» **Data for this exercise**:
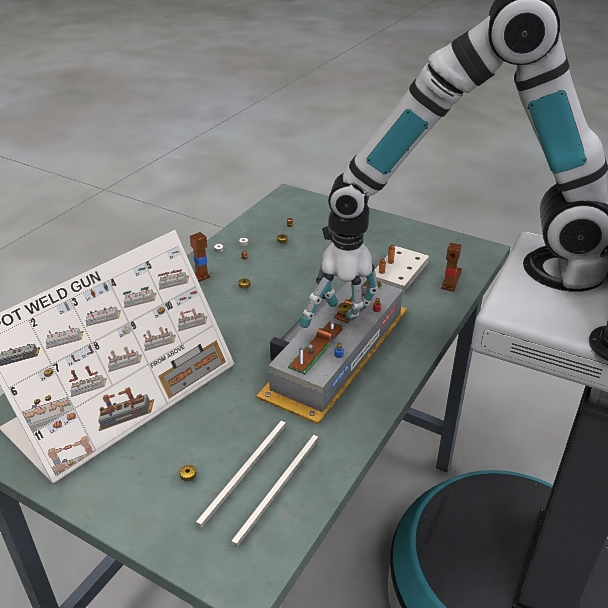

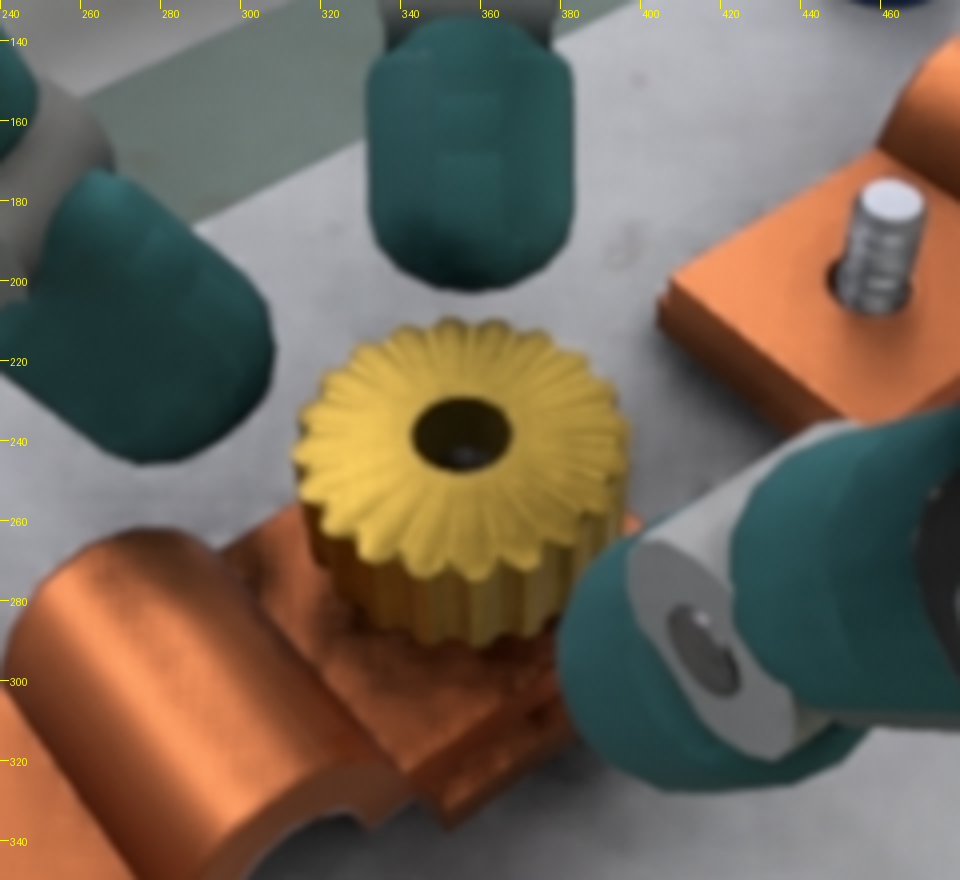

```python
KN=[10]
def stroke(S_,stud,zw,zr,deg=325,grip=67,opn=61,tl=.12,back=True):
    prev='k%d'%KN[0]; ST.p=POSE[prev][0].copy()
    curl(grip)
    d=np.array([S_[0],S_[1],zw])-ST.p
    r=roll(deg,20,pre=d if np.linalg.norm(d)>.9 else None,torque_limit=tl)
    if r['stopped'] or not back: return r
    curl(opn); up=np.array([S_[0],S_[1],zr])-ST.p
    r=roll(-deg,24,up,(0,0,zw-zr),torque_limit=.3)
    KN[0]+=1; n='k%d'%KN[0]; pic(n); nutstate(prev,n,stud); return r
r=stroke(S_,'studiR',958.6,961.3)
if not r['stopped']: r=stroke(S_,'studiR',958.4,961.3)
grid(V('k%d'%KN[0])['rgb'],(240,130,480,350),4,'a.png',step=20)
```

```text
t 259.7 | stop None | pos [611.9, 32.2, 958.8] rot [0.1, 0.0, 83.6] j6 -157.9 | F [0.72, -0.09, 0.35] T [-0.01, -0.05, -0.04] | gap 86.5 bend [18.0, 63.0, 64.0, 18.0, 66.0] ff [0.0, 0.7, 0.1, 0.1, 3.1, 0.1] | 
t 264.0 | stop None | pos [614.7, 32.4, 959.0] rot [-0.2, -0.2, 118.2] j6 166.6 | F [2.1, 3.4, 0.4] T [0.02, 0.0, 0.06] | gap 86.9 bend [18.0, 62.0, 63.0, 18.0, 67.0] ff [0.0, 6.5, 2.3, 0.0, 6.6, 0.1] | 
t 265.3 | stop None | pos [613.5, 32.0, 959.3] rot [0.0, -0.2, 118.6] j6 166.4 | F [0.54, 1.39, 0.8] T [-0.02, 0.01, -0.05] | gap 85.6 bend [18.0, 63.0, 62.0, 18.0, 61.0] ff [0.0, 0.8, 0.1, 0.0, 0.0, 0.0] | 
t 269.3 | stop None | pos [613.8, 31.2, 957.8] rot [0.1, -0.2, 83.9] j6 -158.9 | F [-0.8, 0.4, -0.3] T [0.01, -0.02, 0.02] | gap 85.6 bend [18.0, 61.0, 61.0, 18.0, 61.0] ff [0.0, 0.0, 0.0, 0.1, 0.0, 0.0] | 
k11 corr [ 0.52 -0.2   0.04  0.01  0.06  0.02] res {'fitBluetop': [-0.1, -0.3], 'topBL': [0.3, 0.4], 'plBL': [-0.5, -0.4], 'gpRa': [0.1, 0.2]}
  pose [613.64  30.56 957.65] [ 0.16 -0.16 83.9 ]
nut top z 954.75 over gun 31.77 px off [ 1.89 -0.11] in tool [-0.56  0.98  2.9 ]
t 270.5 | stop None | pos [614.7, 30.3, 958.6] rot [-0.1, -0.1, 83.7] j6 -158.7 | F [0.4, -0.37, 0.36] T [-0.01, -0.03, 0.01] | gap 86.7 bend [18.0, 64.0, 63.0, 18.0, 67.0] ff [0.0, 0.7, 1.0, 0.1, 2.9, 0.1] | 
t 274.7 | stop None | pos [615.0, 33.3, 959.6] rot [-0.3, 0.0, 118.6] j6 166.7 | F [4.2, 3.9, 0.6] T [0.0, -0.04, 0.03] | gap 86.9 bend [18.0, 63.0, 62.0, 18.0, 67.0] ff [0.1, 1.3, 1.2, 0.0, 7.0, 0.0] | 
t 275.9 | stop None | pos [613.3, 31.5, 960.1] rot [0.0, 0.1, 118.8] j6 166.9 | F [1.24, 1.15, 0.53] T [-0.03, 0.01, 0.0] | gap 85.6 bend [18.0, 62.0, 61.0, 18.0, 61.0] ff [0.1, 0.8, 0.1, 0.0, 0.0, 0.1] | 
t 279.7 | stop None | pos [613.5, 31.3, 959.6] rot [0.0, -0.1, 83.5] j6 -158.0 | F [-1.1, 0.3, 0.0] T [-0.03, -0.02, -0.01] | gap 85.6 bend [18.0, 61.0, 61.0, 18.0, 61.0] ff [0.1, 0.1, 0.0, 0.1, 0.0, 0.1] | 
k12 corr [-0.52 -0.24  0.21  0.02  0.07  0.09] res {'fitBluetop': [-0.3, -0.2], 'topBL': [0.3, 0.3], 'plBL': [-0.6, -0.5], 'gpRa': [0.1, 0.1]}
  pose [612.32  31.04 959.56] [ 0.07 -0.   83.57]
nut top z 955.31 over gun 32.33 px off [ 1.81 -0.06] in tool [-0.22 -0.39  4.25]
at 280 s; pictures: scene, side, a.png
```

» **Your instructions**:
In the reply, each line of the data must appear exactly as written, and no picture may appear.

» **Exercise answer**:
```python
KN=[10]
def stroke(S_,stud,zw,zr,deg=325,grip=67,opn=61,tl=.12,back=True):
    prev='k%d'%KN[0]; ST.p=POSE[prev][0].copy()
    curl(grip)
    d=np.array([S_[0],S_[1],zw])-ST.p
    r=roll(deg,20,pre=d if np.linalg.norm(d)>.9 else None,torque_limit=tl)
    if r['stopped'] or not back: return r
    curl(opn); up=np.array([S_[0],S_[1],zr])-ST.p
    r=roll(-deg,24,up,(0,0,zw-zr),torque_limit=.3)
    KN[0]+=1; n='k%d'%KN[0]; pic(n); nutstate(prev,n,stud); return r
r=stroke(S_,'studiR',958.6,961.3)
if not r['stopped']: r=stroke(S_,'studiR',958.4,961.3)
grid(V('k%d'%KN[0])['rgb'],(240,130,480,350),4,'a.png',step=20)
```

```text
t 259.7 | stop None | pos [611.9, 32.2, 958.8] rot [0.1, 0.0, 83.6] j6 -157.9 | F [0.72, -0.09, 0.35] T [-0.01, -0.05, -0.04] | gap 86.5 bend [18.0, 63.0, 64.0, 18.0, 66.0] ff [0.0, 0.7, 0.1, 0.1, 3.1, 0.1] | 
t 264.0 | stop None | pos [614.7, 32.4, 959.0] rot [-0.2, -0.2, 118.2] j6 166.6 | F [2.1, 3.4, 0.4] T [0.02, 0.0, 0.06] | gap 86.9 bend [18.0, 62.0, 63.0, 18.0, 67.0] ff [0.0, 6.5, 2.3, 0.0, 6.6, 0.1] | 
t 265.3 | stop None | pos [613.5, 32.0, 959.3] rot [0.0, -0.2, 118.6] j6 166.4 | F [0.54, 1.39, 0.8] T [-0.02, 0.01, -0.05] | gap 85.6 bend [18.0, 63.0, 62.0, 18.0, 61.0] ff [0.0, 0.8, 0.1, 0.0, 0.0, 0.0] | 
t 269.3 | stop None | pos [613.8, 31.2, 957.8] rot [0.1, -0.2, 83.9] j6 -158.9 | F [-0.8, 0.4, -0.3] T [0.01, -0.02, 0.02] | gap 85.6 bend [18.0, 61.0, 61.0, 18.0, 61.0] ff [0.0, 0.0, 0.0, 0.1, 0.0, 0.0] | 
k11 corr [ 0.52 -0.2   0.04  0.01  0.06  0.02] res {'fitBluetop': [-0.1, -0.3], 'topBL': [0.3, 0.4], 'plBL': [-0.5, -0.4], 'gpRa': [0.1, 0.2]}
  pose [613.64  30.56 957.65] [ 0.16 -0.16 83.9 ]
nut top z 954.75 over gun 31.77 px off [ 1.89 -0.11] in tool [-0.56  0.98  2.9 ]
t 270.5 | stop None | pos [614.7, 30.3, 958.6] rot [-0.1, -0.1, 83.7] j6 -158.7 | F [0.4, -0.37, 0.36] T [-0.01, -0.03, 0.01] | gap 86.7 bend [18.0, 64.0, 63.0, 18.0, 67.0] ff [0.0, 0.7, 1.0, 0.1, 2.9, 0.1] | 
t 274.7 | stop None | pos [615.0, 33.3, 959.6] rot [-0.3, 0.0, 118.6] j6 166.7 | F [4.2, 3.9, 0.6] T [0.0, -0.04, 0.03] | gap 86.9 bend [18.0, 63.0, 62.0, 18.0, 67.0] ff [0.1, 1.3, 1.2, 0.0, 7.0, 0.0] | 
t 275.9 | stop None | pos [613.3, 31.5, 960.1] rot [0.0, 0.1, 118.8] j6 166.9 | F [1.24, 1.15, 0.53] T [-0.03, 0.01, 0.0] | gap 85.6 bend [18.0, 62.0, 61.0, 18.0, 61.0] ff [0.1, 0.8, 0.1, 0.0, 0.0, 0.1] | 
t 279.7 | stop None | pos [613.5, 31.3, 959.6] rot [0.0, -0.1, 83.5] j6 -158.0 | F [-1.1, 0.3, 0.0] T [-0.03, -0.02, -0.01] | gap 85.6 bend [18.0, 61.0, 61.0, 18.0, 61.0] ff [0.1, 0.1, 0.0, 0.1, 0.0, 0.1] | 
k12 corr [-0.52 -0.24  0.21  0.02  0.07  0.09] res {'fitBluetop': [-0.3, -0.2], 'topBL': [0.3, 0.3], 'plBL': [-0.6, -0.5], 'gpRa': [0.1, 0.1]}
  pose [612.32  31.04 959.56] [ 0.07 -0.   83.57]
nut top z 955.31 over gun 32.33 px off [ 1.81 -0.06] in tool [-0.22 -0.39  4.25]
at 280 s; pictures: scene, side, a.png
```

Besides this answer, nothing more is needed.